2      Bennett & Ors v Ebert Construction Limited (in receivership and liquidation), above n 1, at [105] and [106].

[19]      However, before I would consider that course, I would have to be satisfied that there is a sound basis for incurring those additional costs. For the reasons that I can shortly state, I believe that the Court has sufficient information now to determine whether or not the Receivers’ costs are appropriate.

Are the Receivers’ costs fair and reasonable?

[20]      There is no doubt that the initial costs estimate of $150,000 was expressly predicated on the assumption that there would be no significant disputes as to claims to the Fund. It is clear from the Bennett affidavit that some 60 claims in respect of defects were received and had to be investigated. Most appear to have been rejected by the Receivers but six claims with remedial deductions of $30,253.98 were agreed by the Receivers.

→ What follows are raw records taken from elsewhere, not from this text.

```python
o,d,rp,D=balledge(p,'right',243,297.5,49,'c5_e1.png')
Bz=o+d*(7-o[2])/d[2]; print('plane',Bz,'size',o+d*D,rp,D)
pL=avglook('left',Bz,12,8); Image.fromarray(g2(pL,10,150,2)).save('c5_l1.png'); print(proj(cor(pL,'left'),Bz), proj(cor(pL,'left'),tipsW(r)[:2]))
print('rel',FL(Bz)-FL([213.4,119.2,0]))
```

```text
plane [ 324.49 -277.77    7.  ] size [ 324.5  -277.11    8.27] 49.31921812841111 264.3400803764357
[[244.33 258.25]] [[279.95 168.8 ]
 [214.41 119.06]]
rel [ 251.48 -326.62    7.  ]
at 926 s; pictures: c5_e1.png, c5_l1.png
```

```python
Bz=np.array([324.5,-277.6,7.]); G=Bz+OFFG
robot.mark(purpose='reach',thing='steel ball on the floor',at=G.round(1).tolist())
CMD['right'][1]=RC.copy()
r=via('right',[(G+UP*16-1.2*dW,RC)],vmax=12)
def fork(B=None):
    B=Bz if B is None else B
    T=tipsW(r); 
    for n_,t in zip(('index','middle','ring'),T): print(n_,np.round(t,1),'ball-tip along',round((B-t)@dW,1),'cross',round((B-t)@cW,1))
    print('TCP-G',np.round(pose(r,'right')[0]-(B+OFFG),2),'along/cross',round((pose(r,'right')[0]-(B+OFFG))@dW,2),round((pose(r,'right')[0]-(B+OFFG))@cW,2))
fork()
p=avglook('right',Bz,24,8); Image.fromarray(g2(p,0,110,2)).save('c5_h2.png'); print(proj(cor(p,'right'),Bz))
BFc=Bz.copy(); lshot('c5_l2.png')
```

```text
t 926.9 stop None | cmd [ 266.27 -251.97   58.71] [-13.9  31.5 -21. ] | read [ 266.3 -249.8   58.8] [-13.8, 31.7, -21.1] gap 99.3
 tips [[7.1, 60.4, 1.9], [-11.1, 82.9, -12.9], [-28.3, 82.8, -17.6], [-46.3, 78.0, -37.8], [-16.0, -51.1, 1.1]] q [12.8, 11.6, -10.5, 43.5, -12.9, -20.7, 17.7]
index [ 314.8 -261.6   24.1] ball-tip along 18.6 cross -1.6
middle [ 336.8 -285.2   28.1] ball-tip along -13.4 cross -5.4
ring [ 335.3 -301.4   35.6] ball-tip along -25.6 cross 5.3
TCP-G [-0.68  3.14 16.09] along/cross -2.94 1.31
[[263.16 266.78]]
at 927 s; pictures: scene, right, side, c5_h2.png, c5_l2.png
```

Of those six claims, four (for sums of $11,500, $2,645, $3,297.50 and $1,783.55 – all including GST) were ultimately agreed to by the relevant subcontractor.

[21]      Two further claims for defects, one for $9,647.93 and the other for $1,380 were notified to the subcontractors but, despite attempts of follow-up, the subcontractors made no response. That is why the Receivers seek directions that they be authorised to deduct from the payments to the six eligible contractors, the sums that they have calculated were appropriately deducted on the basis of defects.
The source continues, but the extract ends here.